Aims
This network aims to foster international exchanges and collaborations around the anthropology of contemporary ‘spiritual’ practices. Inspired by stimulating encounters at pioneer seminars (“Nouvelles formes de médiation relationnelle” (New forms of relational mediation) at EHESS (Paris) and “Approches comparées du New Age” (Comparative approaches to New Age) at EPHE (Paris)) and at conference panels (“Contemporary spiritualities and ‘New Age’: Ethnographic and historical-comparative approaches to a transnational field” at the 2018 EASR annual conference; “Thérapies alternatives spirituelles” at Université Neuchâtel (Switzerland) in 2019.), we observed a glaring gap between the worldwide circulation of contemporary spiritual practices and the marginality of the field, largely unexplored within anthropology.
Whereas leaders of these eclectic practices have been prolific writers as producers of knowledge deeply engaged in building legitimacy, anthropologists have not fully embraced contemporary spiritual practices as a legitimate field in itself. We argue for the necessity of extensive ethnographic fieldwork, and for research rooted not only on a corpus of writings and discourse saturating the field but also on participant observation. Rather than restricting our approach to anthropology, we draw on other fields necessary to the contextualization and historicization of contemporary spiritual practices as situated in specific time and space while also interconnected through transnational movements.
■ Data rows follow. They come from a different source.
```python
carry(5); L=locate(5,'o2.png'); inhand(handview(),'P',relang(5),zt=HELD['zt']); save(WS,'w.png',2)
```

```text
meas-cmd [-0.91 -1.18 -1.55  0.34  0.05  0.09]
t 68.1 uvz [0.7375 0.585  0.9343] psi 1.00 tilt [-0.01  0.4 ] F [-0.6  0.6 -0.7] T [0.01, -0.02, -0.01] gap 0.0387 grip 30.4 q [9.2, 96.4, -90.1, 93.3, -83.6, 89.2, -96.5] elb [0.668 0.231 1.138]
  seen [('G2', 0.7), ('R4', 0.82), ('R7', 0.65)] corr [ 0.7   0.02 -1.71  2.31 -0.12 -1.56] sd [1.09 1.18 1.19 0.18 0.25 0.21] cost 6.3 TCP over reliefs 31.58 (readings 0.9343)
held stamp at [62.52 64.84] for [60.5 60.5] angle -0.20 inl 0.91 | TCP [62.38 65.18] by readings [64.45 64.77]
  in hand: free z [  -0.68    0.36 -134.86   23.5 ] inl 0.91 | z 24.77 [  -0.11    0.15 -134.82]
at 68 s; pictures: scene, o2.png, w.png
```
Our hope is to establish a cross-disciplinary network and offer regular occasions for exploring within a comparative approach the transversal dynamics as well as the differences within the operative logics of these spiritual practices.
A wide variety of spiritual practices overlap and typically belong to various realms between therapy, science, wellbeing, and politics: from New Age to Neopaganism, from ecospirituality to neo-traditionalist movements among numerous categories, this network is open to ‘spiritual’ practices regardless of their cultural contexts.